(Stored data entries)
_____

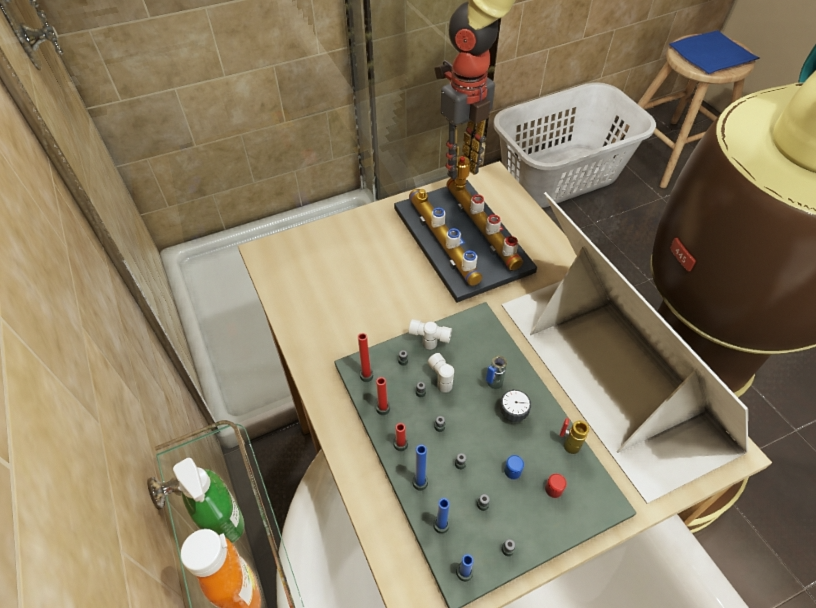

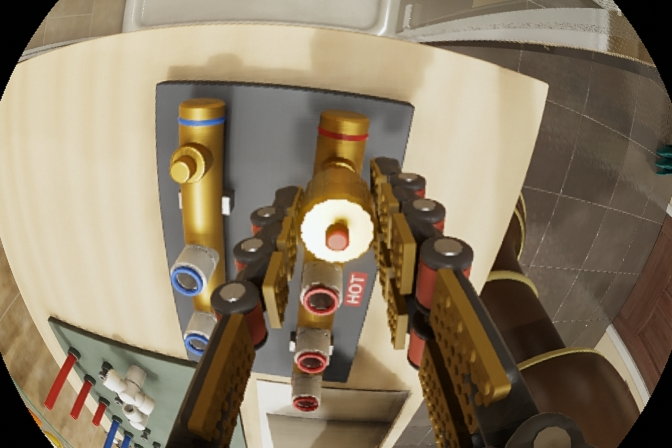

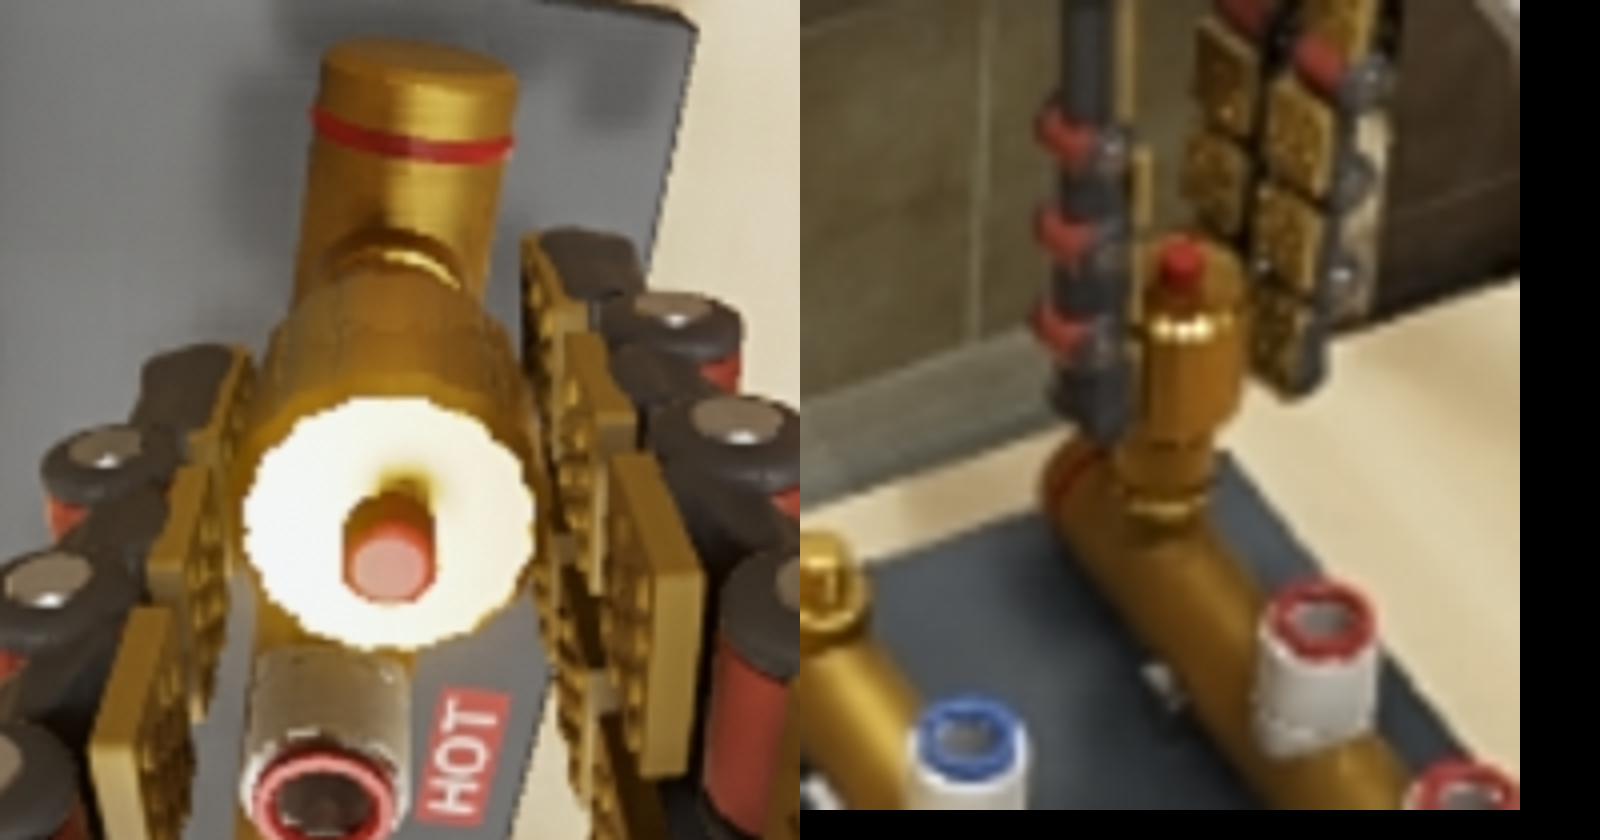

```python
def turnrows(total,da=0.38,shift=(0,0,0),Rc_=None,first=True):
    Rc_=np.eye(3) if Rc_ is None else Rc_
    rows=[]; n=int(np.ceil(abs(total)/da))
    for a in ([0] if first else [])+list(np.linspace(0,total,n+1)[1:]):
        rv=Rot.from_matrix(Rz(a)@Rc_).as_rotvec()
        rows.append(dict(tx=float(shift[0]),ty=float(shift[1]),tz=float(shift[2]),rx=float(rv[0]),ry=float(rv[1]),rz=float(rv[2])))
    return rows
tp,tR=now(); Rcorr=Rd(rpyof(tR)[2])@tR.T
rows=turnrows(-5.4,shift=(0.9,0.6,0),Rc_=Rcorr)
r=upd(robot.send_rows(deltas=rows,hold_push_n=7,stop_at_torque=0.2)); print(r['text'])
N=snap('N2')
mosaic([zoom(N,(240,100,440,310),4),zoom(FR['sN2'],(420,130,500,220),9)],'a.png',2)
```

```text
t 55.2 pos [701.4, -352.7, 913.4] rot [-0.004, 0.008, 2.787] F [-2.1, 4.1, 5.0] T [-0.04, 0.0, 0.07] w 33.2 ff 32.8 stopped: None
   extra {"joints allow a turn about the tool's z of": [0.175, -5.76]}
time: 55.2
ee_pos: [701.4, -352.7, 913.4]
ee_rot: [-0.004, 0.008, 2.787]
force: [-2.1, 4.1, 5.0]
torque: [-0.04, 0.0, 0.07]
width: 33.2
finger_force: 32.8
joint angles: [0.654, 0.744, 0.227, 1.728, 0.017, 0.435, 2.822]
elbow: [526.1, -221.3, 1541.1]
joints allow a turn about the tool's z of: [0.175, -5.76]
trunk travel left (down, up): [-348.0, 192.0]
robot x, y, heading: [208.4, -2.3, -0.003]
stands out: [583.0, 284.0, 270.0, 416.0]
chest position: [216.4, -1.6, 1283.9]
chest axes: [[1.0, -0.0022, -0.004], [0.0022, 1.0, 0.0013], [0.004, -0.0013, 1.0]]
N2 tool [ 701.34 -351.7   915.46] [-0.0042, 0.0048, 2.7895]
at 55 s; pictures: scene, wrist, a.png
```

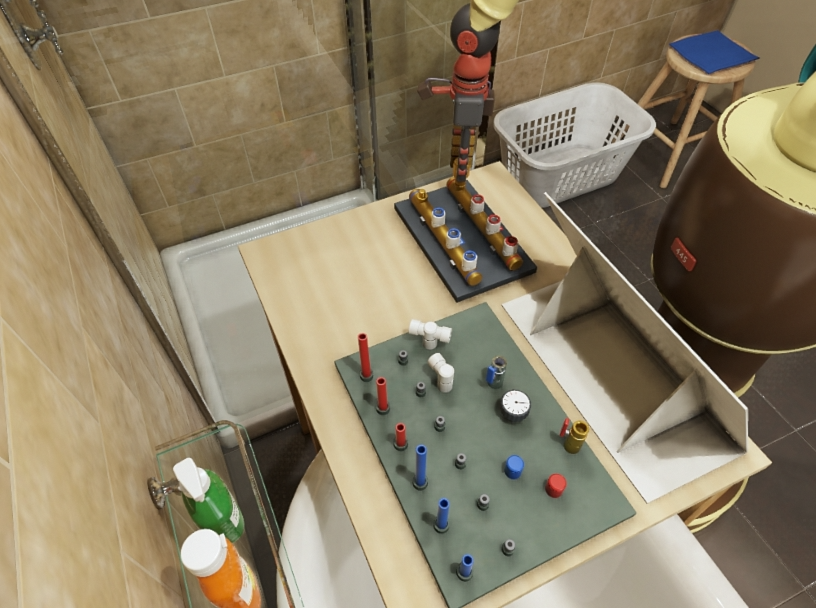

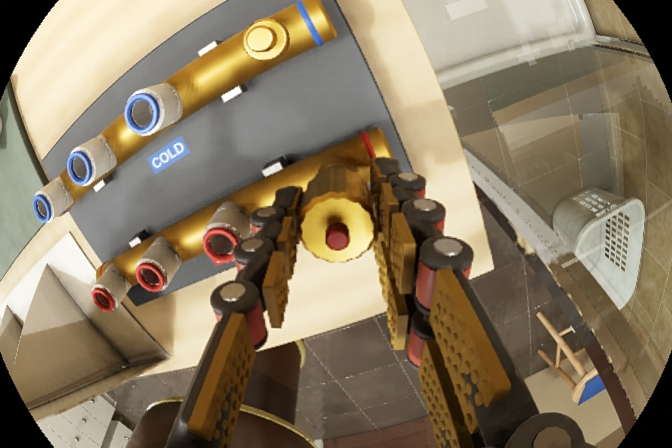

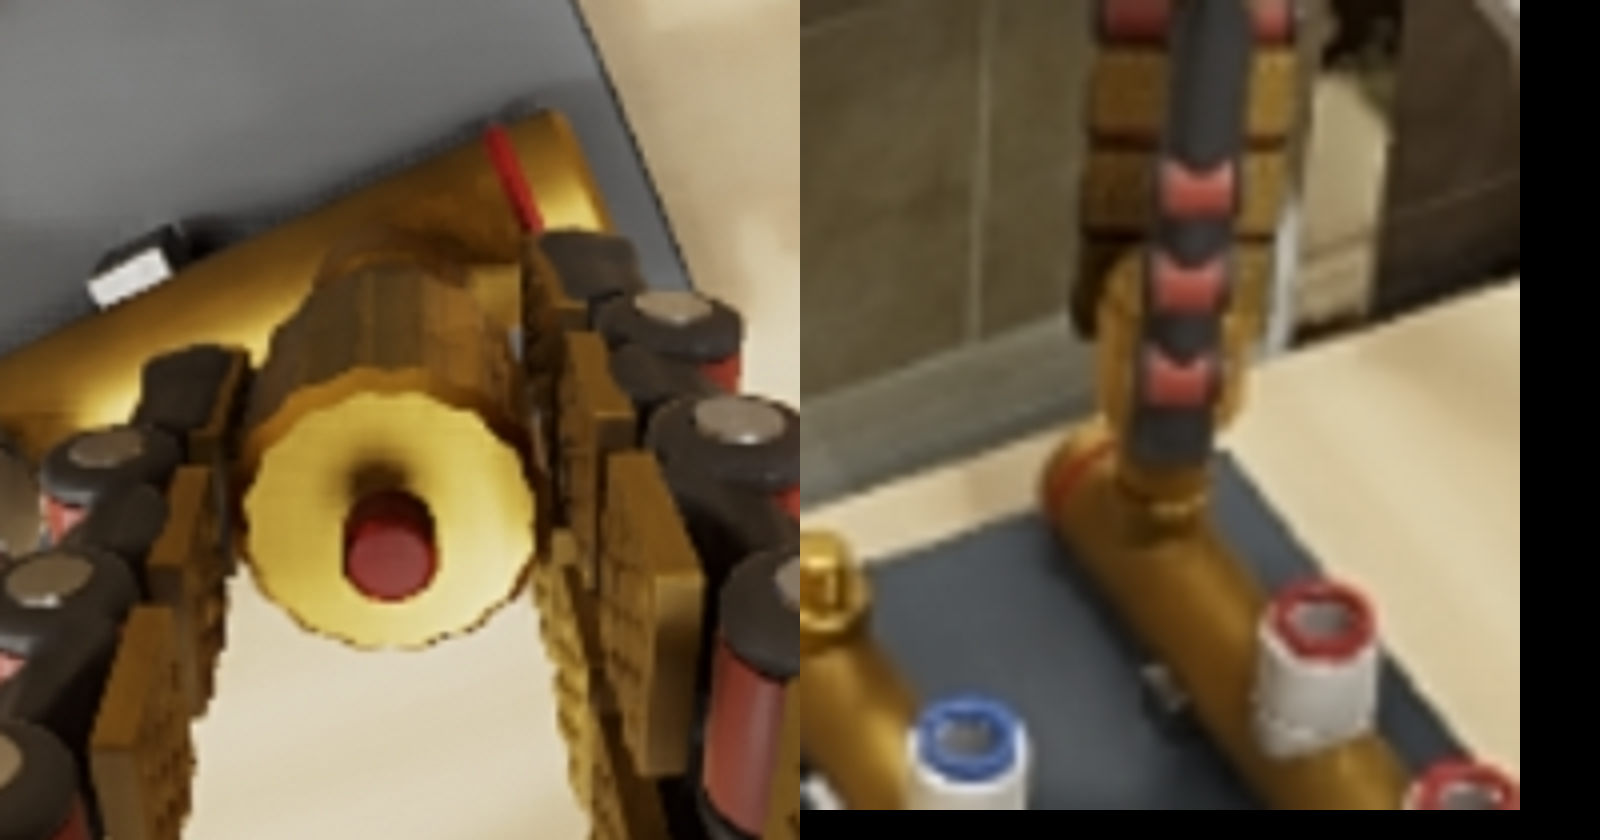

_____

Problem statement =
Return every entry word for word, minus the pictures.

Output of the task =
```python
def turnrows(total,da=0.38,shift=(0,0,0),Rc_=None,first=True):
    Rc_=np.eye(3) if Rc_ is None else Rc_
    rows=[]; n=int(np.ceil(abs(total)/da))
    for a in ([0] if first else [])+list(np.linspace(0,total,n+1)[1:]):
        rv=Rot.from_matrix(Rz(a)@Rc_).as_rotvec()
        rows.append(dict(tx=float(shift[0]),ty=float(shift[1]),tz=float(shift[2]),rx=float(rv[0]),ry=float(rv[1]),rz=float(rv[2])))
    return rows
tp,tR=now(); Rcorr=Rd(rpyof(tR)[2])@tR.T
rows=turnrows(-5.4,shift=(0.9,0.6,0),Rc_=Rcorr)
r=upd(robot.send_rows(deltas=rows,hold_push_n=7,stop_at_torque=0.2)); print(r['text'])
N=snap('N2')
mosaic([zoom(N,(240,100,440,310),4),zoom(FR['sN2'],(420,130,500,220),9)],'a.png',2)
```

```text
t 55.2 pos [701.4, -352.7, 913.4] rot [-0.004, 0.008, 2.787] F [-2.1, 4.1, 5.0] T [-0.04, 0.0, 0.07] w 33.2 ff 32.8 stopped: None
   extra {"joints allow a turn about the tool's z of": [0.175, -5.76]}
time: 55.2
ee_pos: [701.4, -352.7, 913.4]
ee_rot: [-0.004, 0.008, 2.787]
force: [-2.1, 4.1, 5.0]
torque: [-0.04, 0.0, 0.07]
width: 33.2
finger_force: 32.8
joint angles: [0.654, 0.744, 0.227, 1.728, 0.017, 0.435, 2.822]
elbow: [526.1, -221.3, 1541.1]
joints allow a turn about the tool's z of: [0.175, -5.76]
trunk travel left (down, up): [-348.0, 192.0]
robot x, y, heading: [208.4, -2.3, -0.003]
stands out: [583.0, 284.0, 270.0, 416.0]
chest position: [216.4, -1.6, 1283.9]
chest axes: [[1.0, -0.0022, -0.004], [0.0022, 1.0, 0.0013], [0.004, -0.0013, 1.0]]
N2 tool [ 701.34 -351.7   915.46] [-0.0042, 0.0048, 2.7895]
at 55 s; pictures: scene, wrist, a.png
```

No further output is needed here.